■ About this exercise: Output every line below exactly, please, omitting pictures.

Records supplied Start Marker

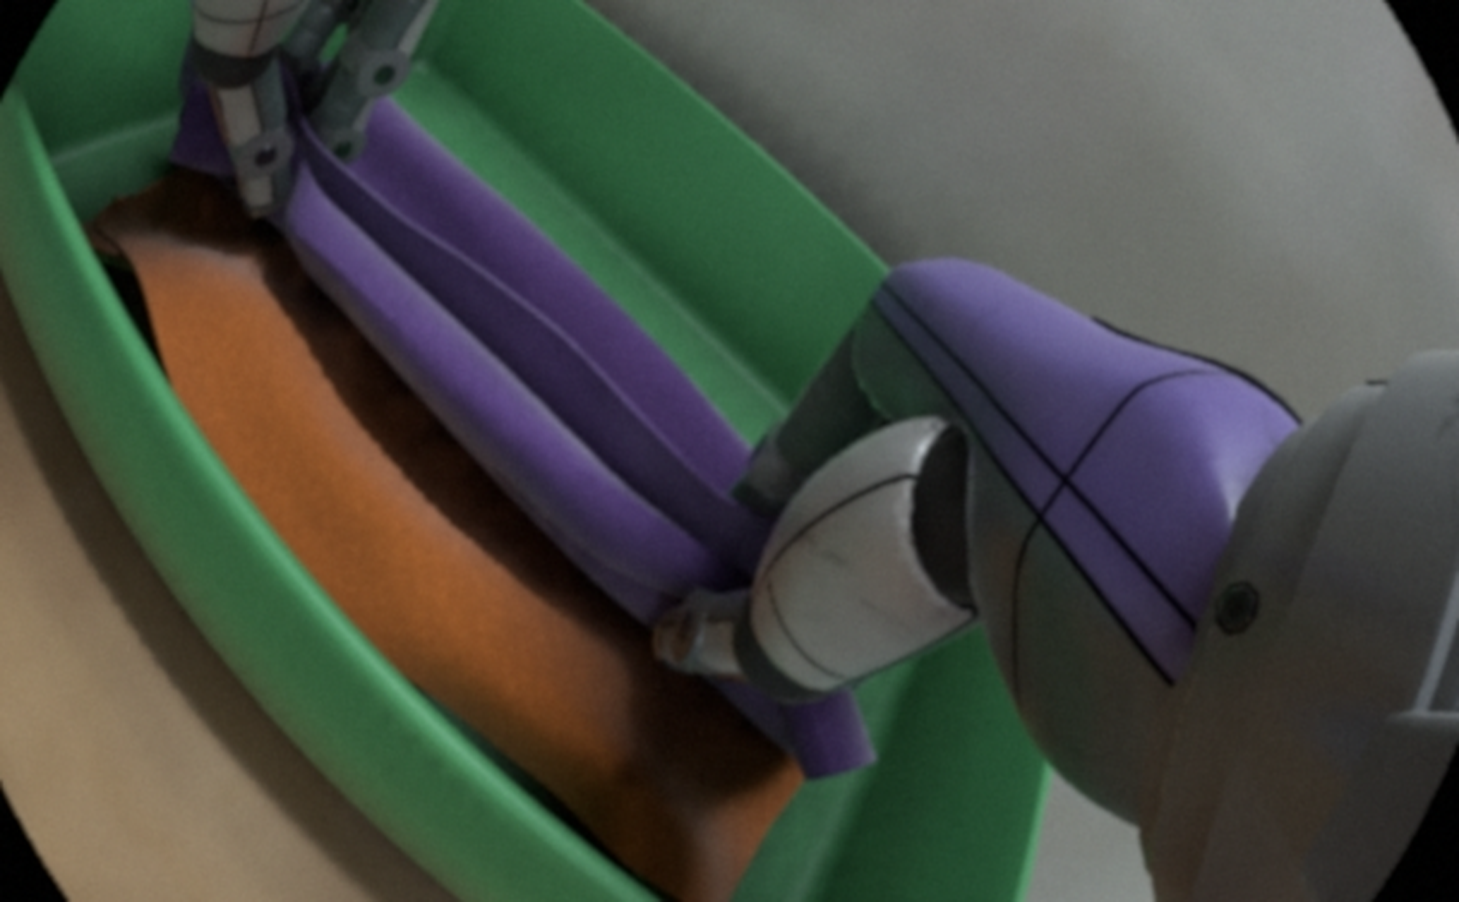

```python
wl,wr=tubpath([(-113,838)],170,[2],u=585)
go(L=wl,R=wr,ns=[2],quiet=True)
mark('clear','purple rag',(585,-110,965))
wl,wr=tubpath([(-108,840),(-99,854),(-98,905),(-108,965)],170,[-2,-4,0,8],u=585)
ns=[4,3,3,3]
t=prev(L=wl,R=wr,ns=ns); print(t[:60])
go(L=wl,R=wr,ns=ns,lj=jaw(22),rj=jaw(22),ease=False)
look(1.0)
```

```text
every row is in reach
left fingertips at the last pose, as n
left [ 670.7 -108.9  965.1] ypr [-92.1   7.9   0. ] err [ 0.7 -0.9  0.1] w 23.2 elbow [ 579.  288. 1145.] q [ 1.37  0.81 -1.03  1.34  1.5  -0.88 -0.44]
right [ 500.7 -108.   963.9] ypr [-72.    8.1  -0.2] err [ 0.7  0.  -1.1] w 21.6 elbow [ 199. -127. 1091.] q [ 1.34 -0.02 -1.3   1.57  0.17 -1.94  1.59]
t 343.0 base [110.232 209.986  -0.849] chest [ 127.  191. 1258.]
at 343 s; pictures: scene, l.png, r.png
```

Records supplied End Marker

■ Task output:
```python
wl,wr=tubpath([(-113,838)],170,[2],u=585)
go(L=wl,R=wr,ns=[2],quiet=True)
mark('clear','purple rag',(585,-110,965))
wl,wr=tubpath([(-108,840),(-99,854),(-98,905),(-108,965)],170,[-2,-4,0,8],u=585)
ns=[4,3,3,3]
t=prev(L=wl,R=wr,ns=ns); print(t[:60])
go(L=wl,R=wr,ns=ns,lj=jaw(22),rj=jaw(22),ease=False)
look(1.0)
```

```text
every row is in reach
left fingertips at the last pose, as n
left [ 670.7 -108.9  965.1] ypr [-92.1   7.9   0. ] err [ 0.7 -0.9  0.1] w 23.2 elbow [ 579.  288. 1145.] q [ 1.37  0.81 -1.03  1.34  1.5  -0.88 -0.44]
right [ 500.7 -108.   963.9] ypr [-72.    8.1  -0.2] err [ 0.7  0.  -1.1] w 21.6 elbow [ 199. -127. 1091.] q [ 1.34 -0.02 -1.3   1.57  0.17 -1.94  1.59]
t 343.0 base [110.232 209.986  -0.849] chest [ 127.  191. 1258.]
at 343 s; pictures: scene, l.png, r.png
```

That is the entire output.